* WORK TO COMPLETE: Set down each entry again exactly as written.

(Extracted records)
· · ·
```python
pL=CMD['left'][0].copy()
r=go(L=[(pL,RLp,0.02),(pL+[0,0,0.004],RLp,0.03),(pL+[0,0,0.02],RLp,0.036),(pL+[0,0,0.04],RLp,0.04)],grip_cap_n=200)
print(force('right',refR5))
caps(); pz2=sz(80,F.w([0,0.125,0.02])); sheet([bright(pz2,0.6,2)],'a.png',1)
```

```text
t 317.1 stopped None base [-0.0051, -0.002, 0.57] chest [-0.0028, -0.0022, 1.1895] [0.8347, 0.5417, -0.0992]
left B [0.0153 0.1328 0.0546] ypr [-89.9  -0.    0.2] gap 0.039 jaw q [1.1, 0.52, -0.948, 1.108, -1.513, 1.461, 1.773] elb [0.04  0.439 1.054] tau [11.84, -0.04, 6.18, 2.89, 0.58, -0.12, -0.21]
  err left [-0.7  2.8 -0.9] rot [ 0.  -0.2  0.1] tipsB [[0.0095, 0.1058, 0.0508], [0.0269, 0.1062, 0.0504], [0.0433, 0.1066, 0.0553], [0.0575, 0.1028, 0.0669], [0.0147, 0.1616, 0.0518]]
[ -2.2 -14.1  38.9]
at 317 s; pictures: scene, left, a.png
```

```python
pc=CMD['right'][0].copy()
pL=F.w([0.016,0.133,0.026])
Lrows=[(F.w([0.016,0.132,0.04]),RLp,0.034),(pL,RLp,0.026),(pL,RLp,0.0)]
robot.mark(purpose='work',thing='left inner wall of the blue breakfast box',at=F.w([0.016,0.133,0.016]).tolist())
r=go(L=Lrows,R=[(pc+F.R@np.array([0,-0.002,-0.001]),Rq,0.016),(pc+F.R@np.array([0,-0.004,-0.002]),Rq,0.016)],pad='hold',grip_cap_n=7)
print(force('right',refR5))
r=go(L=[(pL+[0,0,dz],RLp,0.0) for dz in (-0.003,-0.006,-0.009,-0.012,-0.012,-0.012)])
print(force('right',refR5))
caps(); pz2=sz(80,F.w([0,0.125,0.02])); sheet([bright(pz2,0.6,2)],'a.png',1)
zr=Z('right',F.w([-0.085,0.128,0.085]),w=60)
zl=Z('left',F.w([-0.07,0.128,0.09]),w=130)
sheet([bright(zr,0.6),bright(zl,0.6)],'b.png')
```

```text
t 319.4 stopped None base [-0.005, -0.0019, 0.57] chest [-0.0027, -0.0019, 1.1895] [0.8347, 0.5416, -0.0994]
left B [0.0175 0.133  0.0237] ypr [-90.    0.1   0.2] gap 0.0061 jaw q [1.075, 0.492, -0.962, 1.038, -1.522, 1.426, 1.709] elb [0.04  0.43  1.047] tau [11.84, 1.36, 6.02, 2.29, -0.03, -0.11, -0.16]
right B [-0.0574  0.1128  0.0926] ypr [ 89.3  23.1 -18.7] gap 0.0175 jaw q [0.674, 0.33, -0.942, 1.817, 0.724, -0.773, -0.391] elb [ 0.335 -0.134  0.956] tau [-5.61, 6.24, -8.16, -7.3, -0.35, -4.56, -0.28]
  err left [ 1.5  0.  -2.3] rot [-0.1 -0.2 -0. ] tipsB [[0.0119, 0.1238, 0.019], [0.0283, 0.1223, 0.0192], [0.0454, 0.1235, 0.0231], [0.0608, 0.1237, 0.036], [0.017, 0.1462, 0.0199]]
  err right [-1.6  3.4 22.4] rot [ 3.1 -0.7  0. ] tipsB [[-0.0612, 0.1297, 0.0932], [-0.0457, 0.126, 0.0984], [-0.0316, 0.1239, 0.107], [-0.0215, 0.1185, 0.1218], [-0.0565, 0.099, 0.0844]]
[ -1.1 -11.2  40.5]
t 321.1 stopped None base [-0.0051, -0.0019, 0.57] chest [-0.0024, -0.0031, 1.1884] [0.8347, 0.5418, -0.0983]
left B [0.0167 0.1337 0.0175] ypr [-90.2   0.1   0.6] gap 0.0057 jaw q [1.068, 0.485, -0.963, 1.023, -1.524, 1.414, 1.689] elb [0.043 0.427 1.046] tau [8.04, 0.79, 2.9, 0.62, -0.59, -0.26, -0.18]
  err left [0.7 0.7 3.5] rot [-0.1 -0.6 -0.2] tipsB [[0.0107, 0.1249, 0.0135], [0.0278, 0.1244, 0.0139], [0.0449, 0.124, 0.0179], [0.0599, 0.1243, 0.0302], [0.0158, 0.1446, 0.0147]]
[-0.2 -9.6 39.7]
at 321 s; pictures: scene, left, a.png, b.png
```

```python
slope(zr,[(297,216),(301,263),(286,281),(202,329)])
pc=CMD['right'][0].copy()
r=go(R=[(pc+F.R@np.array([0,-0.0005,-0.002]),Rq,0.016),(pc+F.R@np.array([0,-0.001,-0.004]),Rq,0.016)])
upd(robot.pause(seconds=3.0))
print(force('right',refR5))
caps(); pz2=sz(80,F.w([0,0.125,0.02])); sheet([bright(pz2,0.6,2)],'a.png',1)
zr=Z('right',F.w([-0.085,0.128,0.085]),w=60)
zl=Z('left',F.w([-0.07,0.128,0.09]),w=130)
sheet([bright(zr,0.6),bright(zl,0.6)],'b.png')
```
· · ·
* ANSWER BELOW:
```python
pL=CMD['left'][0].copy()
r=go(L=[(pL,RLp,0.02),(pL+[0,0,0.004],RLp,0.03),(pL+[0,0,0.02],RLp,0.036),(pL+[0,0,0.04],RLp,0.04)],grip_cap_n=200)
print(force('right',refR5))
caps(); pz2=sz(80,F.w([0,0.125,0.02])); sheet([bright(pz2,0.6,2)],'a.png',1)
```

```text
t 317.1 stopped None base [-0.0051, -0.002, 0.57] chest [-0.0028, -0.0022, 1.1895] [0.8347, 0.5417, -0.0992]
left B [0.0153 0.1328 0.0546] ypr [-89.9  -0.    0.2] gap 0.039 jaw q [1.1, 0.52, -0.948, 1.108, -1.513, 1.461, 1.773] elb [0.04  0.439 1.054] tau [11.84, -0.04, 6.18, 2.89, 0.58, -0.12, -0.21]
  err left [-0.7  2.8 -0.9] rot [ 0.  -0.2  0.1] tipsB [[0.0095, 0.1058, 0.0508], [0.0269, 0.1062, 0.0504], [0.0433, 0.1066, 0.0553], [0.0575, 0.1028, 0.0669], [0.0147, 0.1616, 0.0518]]
[ -2.2 -14.1  38.9]
at 317 s; pictures: scene, left, a.png
```

```python
pc=CMD['right'][0].copy()
pL=F.w([0.016,0.133,0.026])
Lrows=[(F.w([0.016,0.132,0.04]),RLp,0.034),(pL,RLp,0.026),(pL,RLp,0.0)]
robot.mark(purpose='work',thing='left inner wall of the blue breakfast box',at=F.w([0.016,0.133,0.016]).tolist())
r=go(L=Lrows,R=[(pc+F.R@np.array([0,-0.002,-0.001]),Rq,0.016),(pc+F.R@np.array([0,-0.004,-0.002]),Rq,0.016)],pad='hold',grip_cap_n=7)
print(force('right',refR5))
r=go(L=[(pL+[0,0,dz],RLp,0.0) for dz in (-0.003,-0.006,-0.009,-0.012,-0.012,-0.012)])
print(force('right',refR5))
caps(); pz2=sz(80,F.w([0,0.125,0.02])); sheet([bright(pz2,0.6,2)],'a.png',1)
zr=Z('right',F.w([-0.085,0.128,0.085]),w=60)
zl=Z('left',F.w([-0.07,0.128,0.09]),w=130)
sheet([bright(zr,0.6),bright(zl,0.6)],'b.png')
```

```text
t 319.4 stopped None base [-0.005, -0.0019, 0.57] chest [-0.0027, -0.0019, 1.1895] [0.8347, 0.5416, -0.0994]
left B [0.0175 0.133  0.0237] ypr [-90.    0.1   0.2] gap 0.0061 jaw q [1.075, 0.492, -0.962, 1.038, -1.522, 1.426, 1.709] elb [0.04  0.43  1.047] tau [11.84, 1.36, 6.02, 2.29, -0.03, -0.11, -0.16]
right B [-0.0574  0.1128  0.0926] ypr [ 89.3  23.1 -18.7] gap 0.0175 jaw q [0.674, 0.33, -0.942, 1.817, 0.724, -0.773, -0.391] elb [ 0.335 -0.134  0.956] tau [-5.61, 6.24, -8.16, -7.3, -0.35, -4.56, -0.28]
  err left [ 1.5  0.  -2.3] rot [-0.1 -0.2 -0. ] tipsB [[0.0119, 0.1238, 0.019], [0.0283, 0.1223, 0.0192], [0.0454, 0.1235, 0.0231], [0.0608, 0.1237, 0.036], [0.017, 0.1462, 0.0199]]
  err right [-1.6  3.4 22.4] rot [ 3.1 -0.7  0. ] tipsB [[-0.0612, 0.1297, 0.0932], [-0.0457, 0.126, 0.0984], [-0.0316, 0.1239, 0.107], [-0.0215, 0.1185, 0.1218], [-0.0565, 0.099, 0.0844]]
[ -1.1 -11.2  40.5]
t 321.1 stopped None base [-0.0051, -0.0019, 0.57] chest [-0.0024, -0.0031, 1.1884] [0.8347, 0.5418, -0.0983]
left B [0.0167 0.1337 0.0175] ypr [-90.2   0.1   0.6] gap 0.0057 jaw q [1.068, 0.485, -0.963, 1.023, -1.524, 1.414, 1.689] elb [0.043 0.427 1.046] tau [8.04, 0.79, 2.9, 0.62, -0.59, -0.26, -0.18]
  err left [0.7 0.7 3.5] rot [-0.1 -0.6 -0.2] tipsB [[0.0107, 0.1249, 0.0135], [0.0278, 0.1244, 0.0139], [0.0449, 0.124, 0.0179], [0.0599, 0.1243, 0.0302], [0.0158, 0.1446, 0.0147]]
[-0.2 -9.6 39.7]
at 321 s; pictures: scene, left, a.png, b.png
```

```python
slope(zr,[(297,216),(301,263),(286,281),(202,329)])
pc=CMD['right'][0].copy()
r=go(R=[(pc+F.R@np.array([0,-0.0005,-0.002]),Rq,0.016),(pc+F.R@np.array([0,-0.001,-0.004]),Rq,0.016)])
upd(robot.pause(seconds=3.0))
print(force('right',refR5))
caps(); pz2=sz(80,F.w([0,0.125,0.02])); sheet([bright(pz2,0.6,2)],'a.png',1)
zr=Z('right',F.w([-0.085,0.128,0.085]),w=60)
zl=Z('left',F.w([-0.07,0.128,0.09]),w=130)
sheet([bright(zr,0.6),bright(zl,0.6)],'b.png')
```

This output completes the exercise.